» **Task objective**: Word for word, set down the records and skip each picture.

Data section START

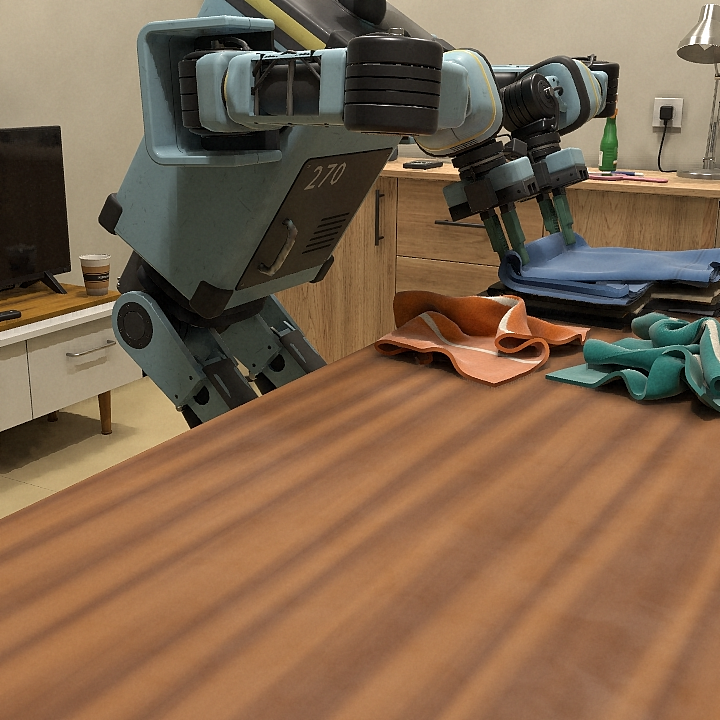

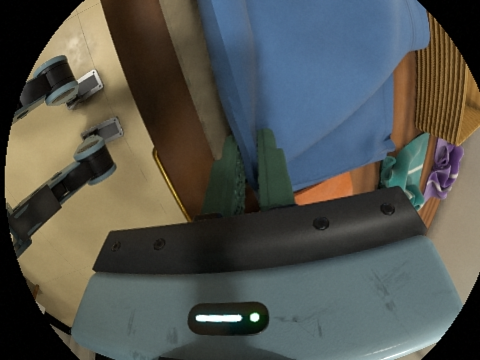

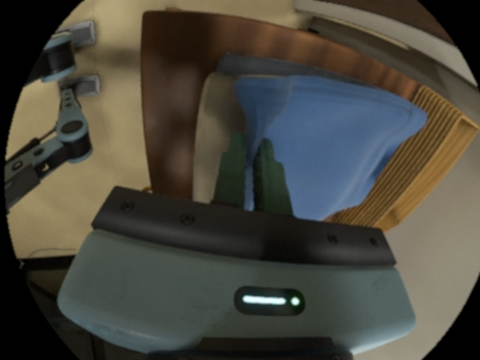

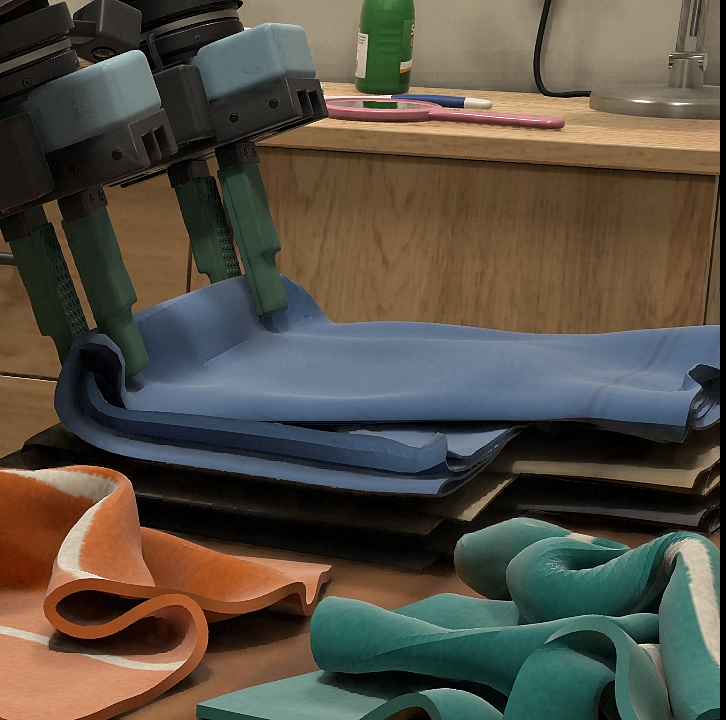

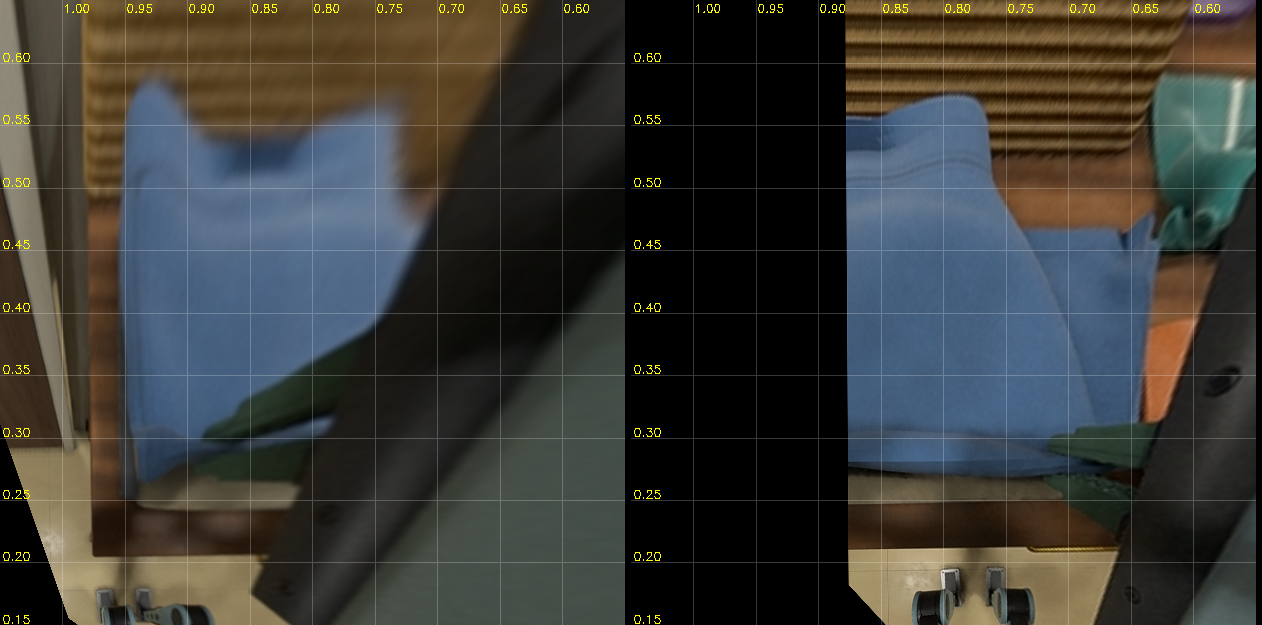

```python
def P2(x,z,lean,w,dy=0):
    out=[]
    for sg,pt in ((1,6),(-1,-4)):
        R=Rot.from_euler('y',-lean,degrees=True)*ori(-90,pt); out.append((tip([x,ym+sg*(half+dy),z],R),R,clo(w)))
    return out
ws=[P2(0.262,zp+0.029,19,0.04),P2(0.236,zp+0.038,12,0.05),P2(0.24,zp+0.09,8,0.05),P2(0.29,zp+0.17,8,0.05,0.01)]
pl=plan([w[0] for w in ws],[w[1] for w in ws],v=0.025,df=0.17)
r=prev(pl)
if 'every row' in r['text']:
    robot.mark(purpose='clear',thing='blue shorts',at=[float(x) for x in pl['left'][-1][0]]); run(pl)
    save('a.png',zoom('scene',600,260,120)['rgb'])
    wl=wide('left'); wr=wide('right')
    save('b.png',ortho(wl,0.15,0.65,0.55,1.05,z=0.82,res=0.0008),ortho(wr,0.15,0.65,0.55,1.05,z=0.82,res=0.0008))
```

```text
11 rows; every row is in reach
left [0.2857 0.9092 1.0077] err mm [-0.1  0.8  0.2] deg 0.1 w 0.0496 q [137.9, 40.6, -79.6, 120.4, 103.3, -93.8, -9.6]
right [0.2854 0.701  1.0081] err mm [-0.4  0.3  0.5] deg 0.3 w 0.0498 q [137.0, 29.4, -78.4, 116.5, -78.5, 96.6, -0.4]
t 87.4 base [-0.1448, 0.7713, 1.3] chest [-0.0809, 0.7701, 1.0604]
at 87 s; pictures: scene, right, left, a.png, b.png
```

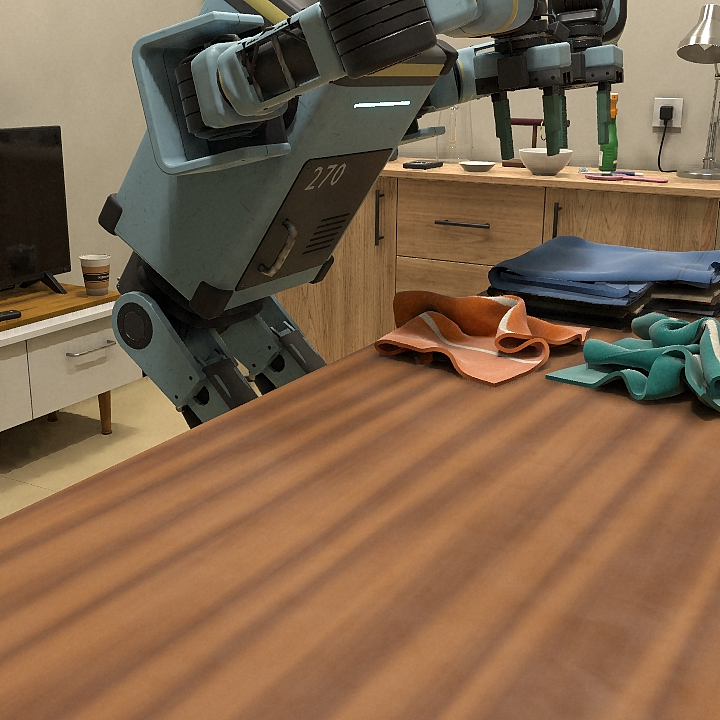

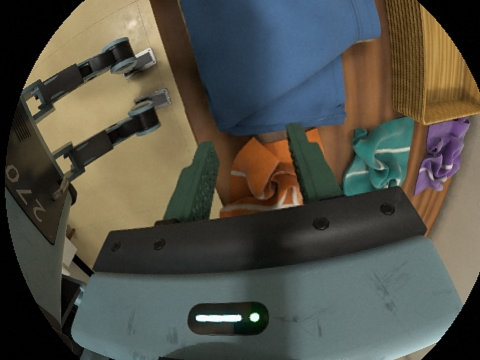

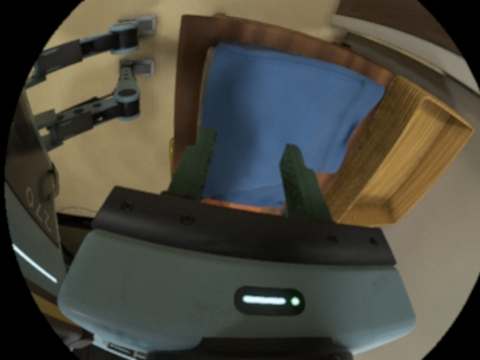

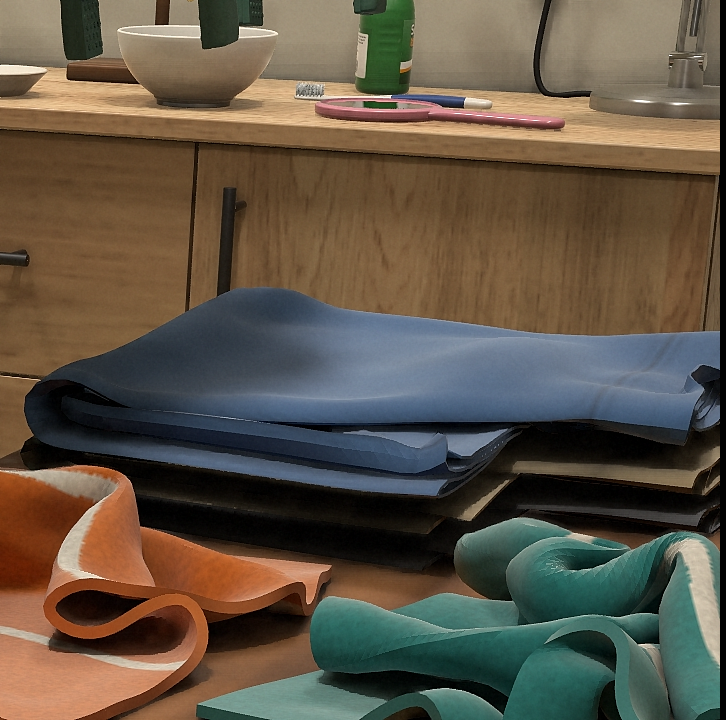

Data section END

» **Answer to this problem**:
```python
def P2(x,z,lean,w,dy=0):
    out=[]
    for sg,pt in ((1,6),(-1,-4)):
        R=Rot.from_euler('y',-lean,degrees=True)*ori(-90,pt); out.append((tip([x,ym+sg*(half+dy),z],R),R,clo(w)))
    return out
ws=[P2(0.262,zp+0.029,19,0.04),P2(0.236,zp+0.038,12,0.05),P2(0.24,zp+0.09,8,0.05),P2(0.29,zp+0.17,8,0.05,0.01)]
pl=plan([w[0] for w in ws],[w[1] for w in ws],v=0.025,df=0.17)
r=prev(pl)
if 'every row' in r['text']:
    robot.mark(purpose='clear',thing='blue shorts',at=[float(x) for x in pl['left'][-1][0]]); run(pl)
    save('a.png',zoom('scene',600,260,120)['rgb'])
    wl=wide('left'); wr=wide('right')
    save('b.png',ortho(wl,0.15,0.65,0.55,1.05,z=0.82,res=0.0008),ortho(wr,0.15,0.65,0.55,1.05,z=0.82,res=0.0008))
```

```text
11 rows; every row is in reach
left [0.2857 0.9092 1.0077] err mm [-0.1  0.8  0.2] deg 0.1 w 0.0496 q [137.9, 40.6, -79.6, 120.4, 103.3, -93.8, -9.6]
right [0.2854 0.701  1.0081] err mm [-0.4  0.3  0.5] deg 0.3 w 0.0498 q [137.0, 29.4, -78.4, 116.5, -78.5, 96.6, -0.4]
t 87.4 base [-0.1448, 0.7713, 1.3] chest [-0.0809, 0.7701, 1.0604]
at 87 s; pictures: scene, right, left, a.png, b.png
```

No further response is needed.